Vous pensiez que j'allais parler du gentil pêcheur écolo, pas celui qui pêche à la dynamite ni au parpaing, celui qui embroche asticots, larves et vers avant de les noyer, ou larde d'hameçons un poisson encore vivant connu sous le doux nom de "vif" avant de le lancer à l'eau histoire qu'il se fasse avaler, parfois à plusieurs reprises, le but étant alors d'empaler sur un bout de métal un poisson qui va agoniser lentement par manque d'oxygène? Non plus.

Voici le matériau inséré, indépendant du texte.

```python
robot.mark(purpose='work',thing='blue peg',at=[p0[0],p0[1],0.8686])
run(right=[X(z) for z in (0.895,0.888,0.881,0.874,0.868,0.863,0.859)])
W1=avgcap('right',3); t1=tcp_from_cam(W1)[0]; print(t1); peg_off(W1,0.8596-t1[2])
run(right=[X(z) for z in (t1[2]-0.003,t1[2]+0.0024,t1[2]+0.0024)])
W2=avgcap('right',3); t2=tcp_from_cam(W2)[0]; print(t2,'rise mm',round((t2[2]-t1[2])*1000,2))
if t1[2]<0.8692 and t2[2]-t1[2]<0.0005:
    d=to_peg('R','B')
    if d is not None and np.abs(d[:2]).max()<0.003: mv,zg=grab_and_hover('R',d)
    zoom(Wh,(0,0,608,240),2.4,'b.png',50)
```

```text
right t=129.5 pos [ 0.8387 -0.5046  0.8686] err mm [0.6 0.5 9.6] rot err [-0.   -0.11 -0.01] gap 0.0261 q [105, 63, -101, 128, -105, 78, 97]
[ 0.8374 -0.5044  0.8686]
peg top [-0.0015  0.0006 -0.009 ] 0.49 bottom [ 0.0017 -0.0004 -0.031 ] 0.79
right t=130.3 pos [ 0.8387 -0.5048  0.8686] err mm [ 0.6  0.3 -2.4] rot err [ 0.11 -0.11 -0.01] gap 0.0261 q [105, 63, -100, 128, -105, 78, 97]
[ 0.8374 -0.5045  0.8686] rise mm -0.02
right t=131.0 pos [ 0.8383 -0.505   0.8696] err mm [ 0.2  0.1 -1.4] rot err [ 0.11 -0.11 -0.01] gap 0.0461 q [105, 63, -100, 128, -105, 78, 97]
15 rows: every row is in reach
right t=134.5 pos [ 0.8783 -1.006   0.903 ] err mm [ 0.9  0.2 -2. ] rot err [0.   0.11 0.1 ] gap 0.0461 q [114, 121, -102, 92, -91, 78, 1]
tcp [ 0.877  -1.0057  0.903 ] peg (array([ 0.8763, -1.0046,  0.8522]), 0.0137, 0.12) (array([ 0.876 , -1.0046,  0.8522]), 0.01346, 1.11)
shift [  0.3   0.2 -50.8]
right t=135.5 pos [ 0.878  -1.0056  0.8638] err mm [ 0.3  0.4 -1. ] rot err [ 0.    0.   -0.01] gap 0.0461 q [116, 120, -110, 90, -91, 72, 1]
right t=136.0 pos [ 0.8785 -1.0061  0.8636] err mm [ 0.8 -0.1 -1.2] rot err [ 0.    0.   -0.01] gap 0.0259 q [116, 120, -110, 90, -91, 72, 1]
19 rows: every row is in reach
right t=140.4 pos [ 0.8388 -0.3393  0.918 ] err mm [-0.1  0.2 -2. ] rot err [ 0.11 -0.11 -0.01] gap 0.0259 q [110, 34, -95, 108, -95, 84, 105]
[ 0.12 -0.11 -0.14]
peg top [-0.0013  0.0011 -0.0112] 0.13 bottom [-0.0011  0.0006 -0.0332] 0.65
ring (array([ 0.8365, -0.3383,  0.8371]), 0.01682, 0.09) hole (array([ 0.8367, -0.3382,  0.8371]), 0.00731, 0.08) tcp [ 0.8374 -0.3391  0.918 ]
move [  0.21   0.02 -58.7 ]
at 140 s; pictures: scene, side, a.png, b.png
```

Vous pensiez que j'allais m'attaquer à la ménagère vaporisant des neurotoxines pour faire fuir ou tuer les sales bêtes de la maison, empoisonnant les placards, gluant portes et fenêtres, dispersant des appâts empoisonnées le tout pour tuer, sans odeur mais pas toujours très rapidement, toutes sortes de bestioles repoussantes, vertébrées ou pas? Encore une fois non!

Ma cible est la cuisinière (ou le cuisinier, donc pas l'appareil ménager).
Ca y est, vous vous dites : mais qu'est-ce qu'il raconte encore? C'est simple :

  • à l'heure où tout un chacun verse sa larmette et est prompte à fustiger le chasseur;
  • à l'heure où on se moque du pêcheur qui pourtant est bien obligé de lâcher du poisson dans les rivières (tout comme le chasseur lâche des poilus ou des plumés) avant de pouvoir les pêcher;
  • à l'heure ou la ménagère intoxique toute sa famille avec toutes sortes de produits neurotoxiques, vapeurs diverses et variées;
  • à l'heure ou les technophiles de la maison permettent à tous de baigner dans toutes sortes de champ électro-magnétiques dont personne ne cherche vraiment à connaitre les effets à long terme;

La ménagère, elle, agit :

  • ébouillante des crustacés encore vivants;
  • découpe en rondelles toutes sortes de végétaux;
  • éviscère une volaille pour son foie gras;
  • saigne le cochon pour faire du boudin;
  • massacre dans l'oeuf les futures volailles et futurs alevins;
  • carbonise les pauvres levures qui font gonfler gâteau et pain;
  • prive de nourriture des escargots bien gras avant de les ébouillanter;
  • cisaille les muscles des mollusques encore vivants afin qu'ils puissent se faire avaler sans la coquille, toujours vivants, baignant parfois dans un bain d'acide (citron ou vinaigre)

Le tout, pour nourrir les sbires de la cuisinière : les convives.

Bon massacre et bon réveillon ;)

Comme je suis sympas, je vous épargne le paragraphe suivant traitant de la contamination de la nourriture stockée trop longtemps dans des emballages gavés de bisphénols et autres conchoncetés ou de l'intoxication due à toutes sortes de produits phytosanitaires et autres pesticides contenus dans la nourriture.